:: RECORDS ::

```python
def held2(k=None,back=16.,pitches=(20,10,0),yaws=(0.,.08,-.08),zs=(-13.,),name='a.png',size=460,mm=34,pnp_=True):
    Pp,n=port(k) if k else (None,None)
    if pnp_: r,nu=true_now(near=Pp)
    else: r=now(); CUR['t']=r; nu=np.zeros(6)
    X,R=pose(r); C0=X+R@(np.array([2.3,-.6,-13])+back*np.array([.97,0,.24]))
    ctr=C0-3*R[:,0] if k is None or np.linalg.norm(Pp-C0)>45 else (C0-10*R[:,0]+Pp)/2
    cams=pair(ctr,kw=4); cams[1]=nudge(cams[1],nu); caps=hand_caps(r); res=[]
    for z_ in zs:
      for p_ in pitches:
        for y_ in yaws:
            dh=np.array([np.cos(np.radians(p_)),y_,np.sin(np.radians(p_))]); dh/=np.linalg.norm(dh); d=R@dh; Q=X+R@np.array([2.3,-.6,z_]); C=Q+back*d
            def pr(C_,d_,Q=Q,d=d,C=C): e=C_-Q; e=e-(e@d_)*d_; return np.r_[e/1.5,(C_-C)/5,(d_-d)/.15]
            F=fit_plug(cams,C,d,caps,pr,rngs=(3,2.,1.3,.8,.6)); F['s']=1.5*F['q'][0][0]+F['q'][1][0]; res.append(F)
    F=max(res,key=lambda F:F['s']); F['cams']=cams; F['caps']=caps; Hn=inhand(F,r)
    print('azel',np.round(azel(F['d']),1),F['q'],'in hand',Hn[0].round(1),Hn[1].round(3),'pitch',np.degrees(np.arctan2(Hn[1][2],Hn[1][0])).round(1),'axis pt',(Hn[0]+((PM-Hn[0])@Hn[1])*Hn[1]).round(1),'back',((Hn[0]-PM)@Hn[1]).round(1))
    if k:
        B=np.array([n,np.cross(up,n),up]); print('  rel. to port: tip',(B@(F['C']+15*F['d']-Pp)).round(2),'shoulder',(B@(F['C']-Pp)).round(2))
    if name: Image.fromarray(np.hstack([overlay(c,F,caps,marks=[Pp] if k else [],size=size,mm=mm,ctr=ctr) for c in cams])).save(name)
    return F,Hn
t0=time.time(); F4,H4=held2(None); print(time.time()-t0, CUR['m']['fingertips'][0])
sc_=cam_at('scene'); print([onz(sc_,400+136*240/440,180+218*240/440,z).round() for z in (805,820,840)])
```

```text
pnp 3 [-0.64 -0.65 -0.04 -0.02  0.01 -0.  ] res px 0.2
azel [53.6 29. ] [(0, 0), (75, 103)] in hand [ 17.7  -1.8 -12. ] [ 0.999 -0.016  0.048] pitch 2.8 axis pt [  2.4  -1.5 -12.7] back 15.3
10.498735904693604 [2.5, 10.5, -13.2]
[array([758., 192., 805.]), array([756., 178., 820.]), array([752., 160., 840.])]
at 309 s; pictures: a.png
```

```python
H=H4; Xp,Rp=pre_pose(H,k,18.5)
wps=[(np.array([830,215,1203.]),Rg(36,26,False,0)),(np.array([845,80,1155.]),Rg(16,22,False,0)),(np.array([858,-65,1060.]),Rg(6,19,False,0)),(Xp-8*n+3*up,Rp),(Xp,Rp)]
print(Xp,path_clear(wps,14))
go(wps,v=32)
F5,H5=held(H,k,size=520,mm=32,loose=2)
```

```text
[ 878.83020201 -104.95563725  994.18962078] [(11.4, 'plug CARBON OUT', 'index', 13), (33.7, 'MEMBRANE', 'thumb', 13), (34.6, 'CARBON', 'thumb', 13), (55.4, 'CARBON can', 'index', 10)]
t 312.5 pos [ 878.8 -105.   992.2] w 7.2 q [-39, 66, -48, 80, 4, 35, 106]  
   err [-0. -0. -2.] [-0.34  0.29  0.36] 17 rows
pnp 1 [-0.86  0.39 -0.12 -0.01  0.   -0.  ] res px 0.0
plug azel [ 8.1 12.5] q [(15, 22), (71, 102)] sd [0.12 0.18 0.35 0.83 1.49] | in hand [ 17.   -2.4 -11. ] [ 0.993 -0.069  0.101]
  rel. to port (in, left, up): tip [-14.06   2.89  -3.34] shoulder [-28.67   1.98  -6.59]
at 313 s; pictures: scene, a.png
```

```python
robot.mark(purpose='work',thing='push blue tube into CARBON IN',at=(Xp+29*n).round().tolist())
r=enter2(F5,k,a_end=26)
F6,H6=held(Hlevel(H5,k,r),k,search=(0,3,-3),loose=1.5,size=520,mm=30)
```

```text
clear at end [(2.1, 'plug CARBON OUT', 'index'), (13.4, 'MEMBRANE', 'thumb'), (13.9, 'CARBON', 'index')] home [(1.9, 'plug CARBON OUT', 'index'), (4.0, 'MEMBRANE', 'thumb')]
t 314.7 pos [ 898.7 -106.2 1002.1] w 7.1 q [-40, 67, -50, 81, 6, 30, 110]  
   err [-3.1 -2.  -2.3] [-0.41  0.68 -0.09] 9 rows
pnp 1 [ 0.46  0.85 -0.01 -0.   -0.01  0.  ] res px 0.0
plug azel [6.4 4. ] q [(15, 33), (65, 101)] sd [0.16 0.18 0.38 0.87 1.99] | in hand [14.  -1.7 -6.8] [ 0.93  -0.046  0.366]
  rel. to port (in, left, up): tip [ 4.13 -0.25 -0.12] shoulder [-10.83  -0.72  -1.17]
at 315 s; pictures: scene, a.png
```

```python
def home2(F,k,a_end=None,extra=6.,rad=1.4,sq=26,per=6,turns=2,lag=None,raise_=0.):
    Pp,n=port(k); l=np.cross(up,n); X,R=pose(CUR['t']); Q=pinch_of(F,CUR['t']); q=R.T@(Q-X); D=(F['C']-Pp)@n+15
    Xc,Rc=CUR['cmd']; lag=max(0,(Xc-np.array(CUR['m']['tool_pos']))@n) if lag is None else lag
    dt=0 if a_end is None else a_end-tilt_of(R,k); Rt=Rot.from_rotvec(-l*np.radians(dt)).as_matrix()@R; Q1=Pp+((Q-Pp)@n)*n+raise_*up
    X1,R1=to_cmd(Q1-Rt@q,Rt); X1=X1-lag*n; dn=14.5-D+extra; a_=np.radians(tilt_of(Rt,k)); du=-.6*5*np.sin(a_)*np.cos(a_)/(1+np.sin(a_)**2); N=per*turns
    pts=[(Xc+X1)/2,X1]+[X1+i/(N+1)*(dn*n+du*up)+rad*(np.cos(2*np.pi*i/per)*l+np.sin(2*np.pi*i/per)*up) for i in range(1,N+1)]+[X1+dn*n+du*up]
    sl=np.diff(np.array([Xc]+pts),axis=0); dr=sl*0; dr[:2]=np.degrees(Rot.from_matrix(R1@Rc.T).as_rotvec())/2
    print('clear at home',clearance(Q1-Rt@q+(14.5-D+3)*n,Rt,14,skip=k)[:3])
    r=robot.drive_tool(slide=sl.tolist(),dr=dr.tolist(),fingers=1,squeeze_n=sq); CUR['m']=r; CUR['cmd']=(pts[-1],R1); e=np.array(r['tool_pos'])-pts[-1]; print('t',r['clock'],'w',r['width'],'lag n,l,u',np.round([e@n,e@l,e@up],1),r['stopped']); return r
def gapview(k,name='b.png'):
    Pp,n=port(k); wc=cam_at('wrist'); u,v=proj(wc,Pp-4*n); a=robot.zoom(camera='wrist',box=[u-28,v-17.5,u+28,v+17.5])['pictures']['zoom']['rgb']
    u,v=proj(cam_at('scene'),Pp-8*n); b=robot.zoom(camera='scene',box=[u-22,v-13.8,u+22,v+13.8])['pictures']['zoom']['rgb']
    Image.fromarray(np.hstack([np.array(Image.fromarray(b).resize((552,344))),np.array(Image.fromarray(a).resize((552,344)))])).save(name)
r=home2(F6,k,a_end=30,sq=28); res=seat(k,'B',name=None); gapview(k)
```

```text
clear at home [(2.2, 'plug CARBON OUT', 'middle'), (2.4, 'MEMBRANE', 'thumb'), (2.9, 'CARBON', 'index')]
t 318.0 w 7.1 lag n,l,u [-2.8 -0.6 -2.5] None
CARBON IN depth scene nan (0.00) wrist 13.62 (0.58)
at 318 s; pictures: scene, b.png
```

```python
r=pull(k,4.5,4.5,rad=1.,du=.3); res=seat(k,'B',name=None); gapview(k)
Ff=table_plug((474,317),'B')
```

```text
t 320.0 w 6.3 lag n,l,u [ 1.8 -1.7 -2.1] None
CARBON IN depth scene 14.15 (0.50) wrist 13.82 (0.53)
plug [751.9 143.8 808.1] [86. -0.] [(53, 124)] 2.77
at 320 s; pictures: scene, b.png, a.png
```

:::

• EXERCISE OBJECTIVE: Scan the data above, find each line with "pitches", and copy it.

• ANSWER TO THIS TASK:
def held2(k=None,back=16.,pitches=(20,10,0),yaws=(0.,.08,-.08),zs=(-13.,),name='a.png',size=460,mm=34,pnp_=True):
      for p_ in pitches:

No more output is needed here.